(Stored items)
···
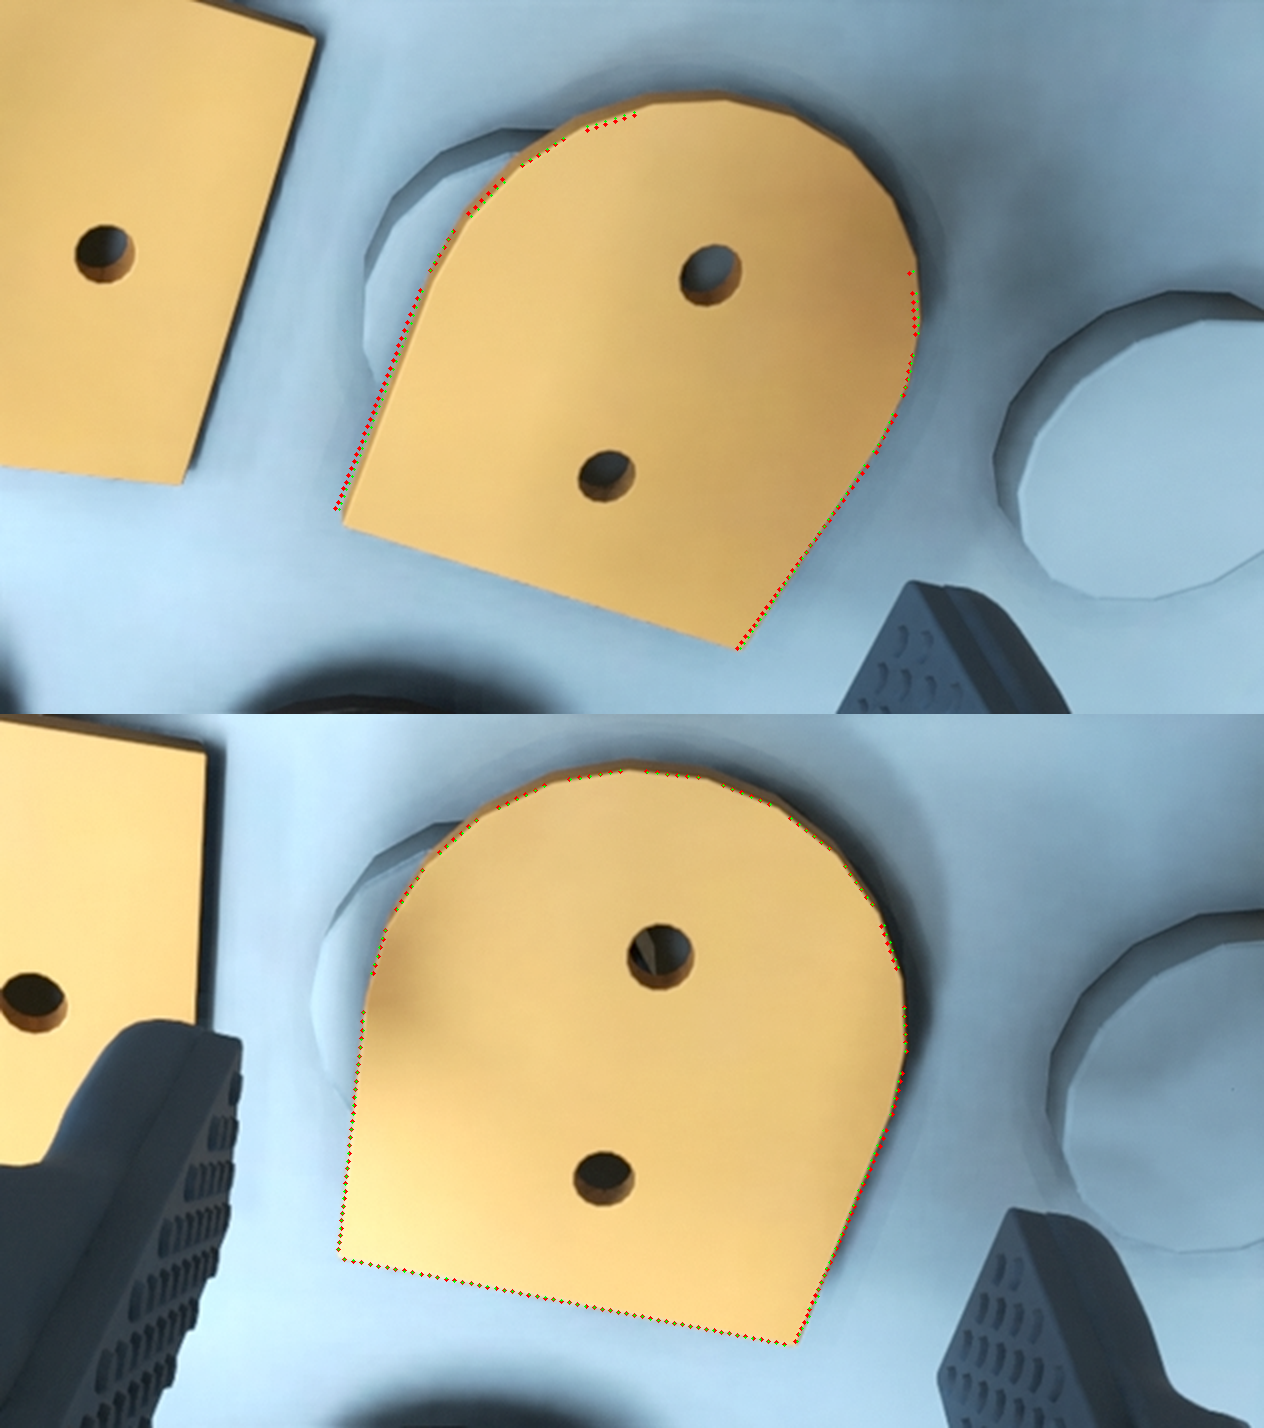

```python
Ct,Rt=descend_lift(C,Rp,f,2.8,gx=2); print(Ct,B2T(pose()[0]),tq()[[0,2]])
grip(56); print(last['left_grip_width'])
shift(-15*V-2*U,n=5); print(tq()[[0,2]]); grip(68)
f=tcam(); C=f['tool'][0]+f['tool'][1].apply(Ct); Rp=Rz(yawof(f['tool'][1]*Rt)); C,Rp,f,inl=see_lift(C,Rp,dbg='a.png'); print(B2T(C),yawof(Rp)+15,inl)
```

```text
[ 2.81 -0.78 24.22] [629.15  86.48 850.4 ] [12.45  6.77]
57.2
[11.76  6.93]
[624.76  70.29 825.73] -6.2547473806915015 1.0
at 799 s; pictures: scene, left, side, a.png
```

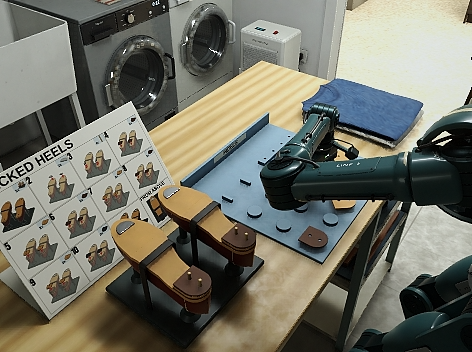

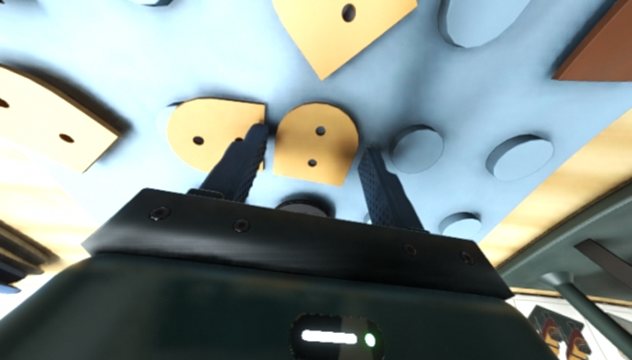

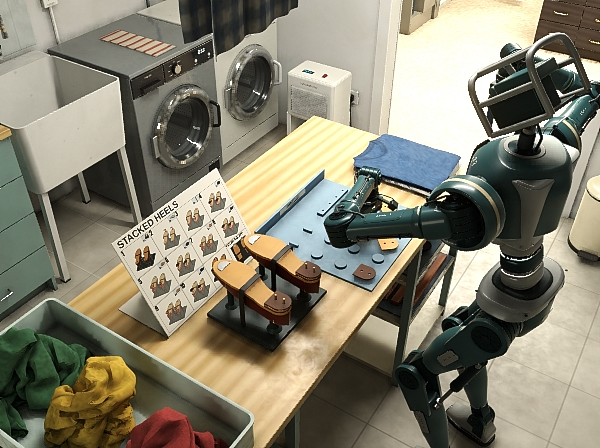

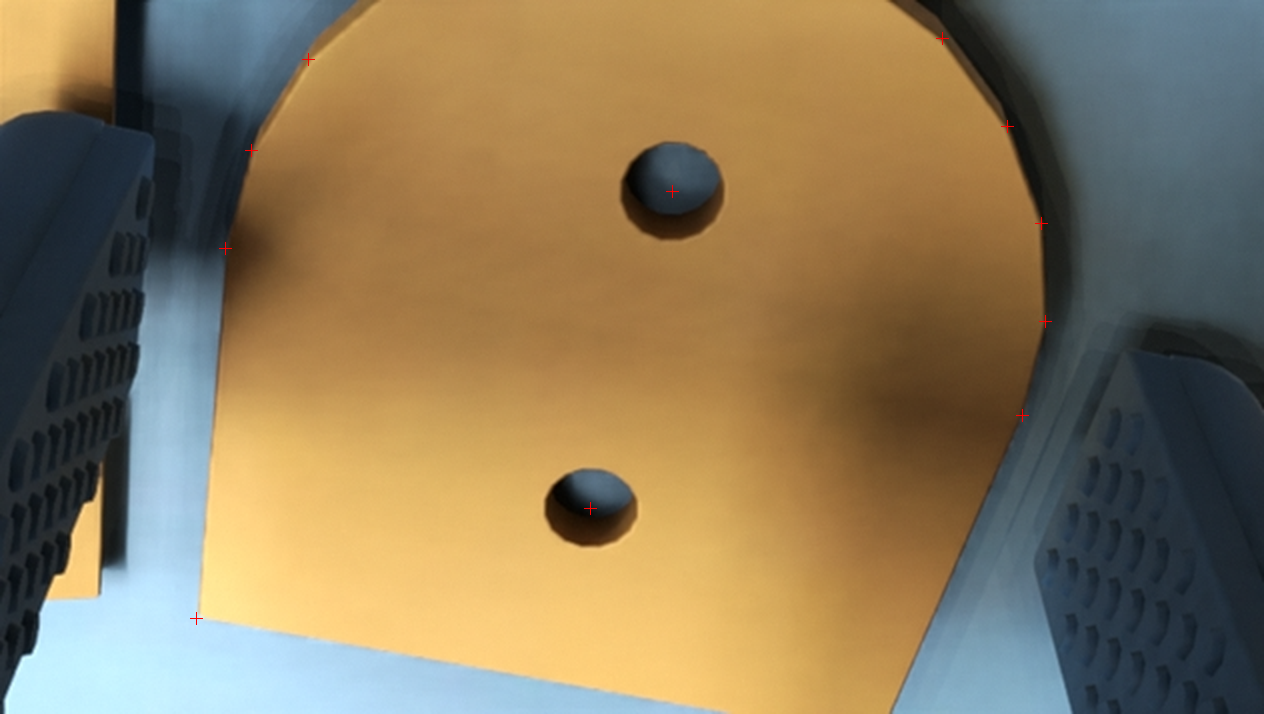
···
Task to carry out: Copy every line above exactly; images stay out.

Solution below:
```python
Ct,Rt=descend_lift(C,Rp,f,2.8,gx=2); print(Ct,B2T(pose()[0]),tq()[[0,2]])
grip(56); print(last['left_grip_width'])
shift(-15*V-2*U,n=5); print(tq()[[0,2]]); grip(68)
f=tcam(); C=f['tool'][0]+f['tool'][1].apply(Ct); Rp=Rz(yawof(f['tool'][1]*Rt)); C,Rp,f,inl=see_lift(C,Rp,dbg='a.png'); print(B2T(C),yawof(Rp)+15,inl)
```

```text
[ 2.81 -0.78 24.22] [629.15  86.48 850.4 ] [12.45  6.77]
57.2
[11.76  6.93]
[624.76  70.29 825.73] -6.2547473806915015 1.0
at 799 s; pictures: scene, left, side, a.png
```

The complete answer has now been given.